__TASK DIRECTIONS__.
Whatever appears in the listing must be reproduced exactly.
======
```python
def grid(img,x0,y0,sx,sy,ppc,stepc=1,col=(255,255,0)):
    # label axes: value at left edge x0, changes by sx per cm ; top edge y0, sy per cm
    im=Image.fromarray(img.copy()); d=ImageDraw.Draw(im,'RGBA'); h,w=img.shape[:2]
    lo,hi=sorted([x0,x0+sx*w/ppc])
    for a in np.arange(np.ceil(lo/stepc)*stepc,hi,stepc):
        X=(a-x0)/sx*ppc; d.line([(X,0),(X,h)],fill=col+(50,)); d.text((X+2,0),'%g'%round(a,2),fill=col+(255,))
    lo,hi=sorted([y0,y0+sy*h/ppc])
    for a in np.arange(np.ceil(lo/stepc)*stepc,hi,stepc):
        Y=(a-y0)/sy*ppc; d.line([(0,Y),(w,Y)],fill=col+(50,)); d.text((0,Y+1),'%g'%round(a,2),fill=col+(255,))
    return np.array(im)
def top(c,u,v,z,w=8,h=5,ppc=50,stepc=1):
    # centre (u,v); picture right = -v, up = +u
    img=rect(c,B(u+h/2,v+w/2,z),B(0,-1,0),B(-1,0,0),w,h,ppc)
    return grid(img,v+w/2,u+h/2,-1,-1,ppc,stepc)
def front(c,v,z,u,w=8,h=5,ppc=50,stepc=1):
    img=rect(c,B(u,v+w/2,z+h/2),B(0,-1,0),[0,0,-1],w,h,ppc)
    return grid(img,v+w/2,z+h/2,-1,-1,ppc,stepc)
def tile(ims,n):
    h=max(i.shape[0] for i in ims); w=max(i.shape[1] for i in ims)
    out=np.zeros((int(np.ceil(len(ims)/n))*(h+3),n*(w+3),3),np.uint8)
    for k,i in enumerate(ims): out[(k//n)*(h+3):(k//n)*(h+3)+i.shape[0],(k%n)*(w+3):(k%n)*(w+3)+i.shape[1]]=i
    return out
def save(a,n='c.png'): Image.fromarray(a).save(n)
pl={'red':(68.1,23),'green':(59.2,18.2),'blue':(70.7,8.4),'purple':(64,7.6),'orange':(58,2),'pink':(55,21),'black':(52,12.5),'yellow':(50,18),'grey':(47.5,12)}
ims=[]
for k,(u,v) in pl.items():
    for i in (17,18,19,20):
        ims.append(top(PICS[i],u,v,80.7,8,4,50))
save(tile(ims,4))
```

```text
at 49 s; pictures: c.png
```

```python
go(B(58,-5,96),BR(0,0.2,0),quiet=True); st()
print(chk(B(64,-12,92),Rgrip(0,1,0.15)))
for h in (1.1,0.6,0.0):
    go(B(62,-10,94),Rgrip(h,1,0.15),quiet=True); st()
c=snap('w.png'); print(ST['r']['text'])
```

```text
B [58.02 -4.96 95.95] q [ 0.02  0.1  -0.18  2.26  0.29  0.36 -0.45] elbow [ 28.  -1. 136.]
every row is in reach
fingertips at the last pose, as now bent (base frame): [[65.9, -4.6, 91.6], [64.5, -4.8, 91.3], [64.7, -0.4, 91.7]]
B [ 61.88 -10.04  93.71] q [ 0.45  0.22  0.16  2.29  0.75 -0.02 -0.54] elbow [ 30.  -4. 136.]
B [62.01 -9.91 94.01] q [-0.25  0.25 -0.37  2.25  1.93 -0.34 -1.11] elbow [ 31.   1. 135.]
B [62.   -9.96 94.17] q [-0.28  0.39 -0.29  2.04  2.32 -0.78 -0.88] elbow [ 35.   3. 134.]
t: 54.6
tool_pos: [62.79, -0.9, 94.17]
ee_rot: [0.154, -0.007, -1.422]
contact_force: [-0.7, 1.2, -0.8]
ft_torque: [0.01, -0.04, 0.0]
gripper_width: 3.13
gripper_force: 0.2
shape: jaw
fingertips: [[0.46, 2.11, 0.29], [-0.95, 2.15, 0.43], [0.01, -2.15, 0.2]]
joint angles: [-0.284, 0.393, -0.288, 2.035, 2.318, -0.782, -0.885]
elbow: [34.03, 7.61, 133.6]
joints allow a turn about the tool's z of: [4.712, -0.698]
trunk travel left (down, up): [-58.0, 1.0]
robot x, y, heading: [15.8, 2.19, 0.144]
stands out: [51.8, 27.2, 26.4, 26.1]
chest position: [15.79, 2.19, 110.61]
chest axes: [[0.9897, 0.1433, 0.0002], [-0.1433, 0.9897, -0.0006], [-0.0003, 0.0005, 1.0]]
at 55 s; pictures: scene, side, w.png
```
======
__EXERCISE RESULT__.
```python
def grid(img,x0,y0,sx,sy,ppc,stepc=1,col=(255,255,0)):
    # label axes: value at left edge x0, changes by sx per cm ; top edge y0, sy per cm
    im=Image.fromarray(img.copy()); d=ImageDraw.Draw(im,'RGBA'); h,w=img.shape[:2]
    lo,hi=sorted([x0,x0+sx*w/ppc])
    for a in np.arange(np.ceil(lo/stepc)*stepc,hi,stepc):
        X=(a-x0)/sx*ppc; d.line([(X,0),(X,h)],fill=col+(50,)); d.text((X+2,0),'%g'%round(a,2),fill=col+(255,))
    lo,hi=sorted([y0,y0+sy*h/ppc])
    for a in np.arange(np.ceil(lo/stepc)*stepc,hi,stepc):
        Y=(a-y0)/sy*ppc; d.line([(0,Y),(w,Y)],fill=col+(50,)); d.text((0,Y+1),'%g'%round(a,2),fill=col+(255,))
    return np.array(im)
def top(c,u,v,z,w=8,h=5,ppc=50,stepc=1):
    # centre (u,v); picture right = -v, up = +u
    img=rect(c,B(u+h/2,v+w/2,z),B(0,-1,0),B(-1,0,0),w,h,ppc)
    return grid(img,v+w/2,u+h/2,-1,-1,ppc,stepc)
def front(c,v,z,u,w=8,h=5,ppc=50,stepc=1):
    img=rect(c,B(u,v+w/2,z+h/2),B(0,-1,0),[0,0,-1],w,h,ppc)
    return grid(img,v+w/2,z+h/2,-1,-1,ppc,stepc)
def tile(ims,n):
    h=max(i.shape[0] for i in ims); w=max(i.shape[1] for i in ims)
    out=np.zeros((int(np.ceil(len(ims)/n))*(h+3),n*(w+3),3),np.uint8)
    for k,i in enumerate(ims): out[(k//n)*(h+3):(k//n)*(h+3)+i.shape[0],(k%n)*(w+3):(k%n)*(w+3)+i.shape[1]]=i
    return out
def save(a,n='c.png'): Image.fromarray(a).save(n)
pl={'red':(68.1,23),'green':(59.2,18.2),'blue':(70.7,8.4),'purple':(64,7.6),'orange':(58,2),'pink':(55,21),'black':(52,12.5),'yellow':(50,18),'grey':(47.5,12)}
ims=[]
for k,(u,v) in pl.items():
    for i in (17,18,19,20):
        ims.append(top(PICS[i],u,v,80.7,8,4,50))
save(tile(ims,4))
```

```text
at 49 s; pictures: c.png
```

```python
go(B(58,-5,96),BR(0,0.2,0),quiet=True); st()
print(chk(B(64,-12,92),Rgrip(0,1,0.15)))
for h in (1.1,0.6,0.0):
    go(B(62,-10,94),Rgrip(h,1,0.15),quiet=True); st()
c=snap('w.png'); print(ST['r']['text'])
```

```text
B [58.02 -4.96 95.95] q [ 0.02  0.1  -0.18  2.26  0.29  0.36 -0.45] elbow [ 28.  -1. 136.]
every row is in reach
fingertips at the last pose, as now bent (base frame): [[65.9, -4.6, 91.6], [64.5, -4.8, 91.3], [64.7, -0.4, 91.7]]
B [ 61.88 -10.04  93.71] q [ 0.45  0.22  0.16  2.29  0.75 -0.02 -0.54] elbow [ 30.  -4. 136.]
B [62.01 -9.91 94.01] q [-0.25  0.25 -0.37  2.25  1.93 -0.34 -1.11] elbow [ 31.   1. 135.]
B [62.   -9.96 94.17] q [-0.28  0.39 -0.29  2.04  2.32 -0.78 -0.88] elbow [ 35.   3. 134.]
t: 54.6
tool_pos: [62.79, -0.9, 94.17]
ee_rot: [0.154, -0.007, -1.422]
contact_force: [-0.7, 1.2, -0.8]
ft_torque: [0.01, -0.04, 0.0]
gripper_width: 3.13
gripper_force: 0.2
shape: jaw
fingertips: [[0.46, 2.11, 0.29], [-0.95, 2.15, 0.43], [0.01, -2.15, 0.2]]
joint angles: [-0.284, 0.393, -0.288, 2.035, 2.318, -0.782, -0.885]
elbow: [34.03, 7.61, 133.6]
joints allow a turn about the tool's z of: [4.712, -0.698]
trunk travel left (down, up): [-58.0, 1.0]
robot x, y, heading: [15.8, 2.19, 0.144]
stands out: [51.8, 27.2, 26.4, 26.1]
chest position: [15.79, 2.19, 110.61]
chest axes: [[0.9897, 0.1433, 0.0002], [-0.1433, 0.9897, -0.0006], [-0.0003, 0.0005, 1.0]]
at 55 s; pictures: scene, side, w.png
```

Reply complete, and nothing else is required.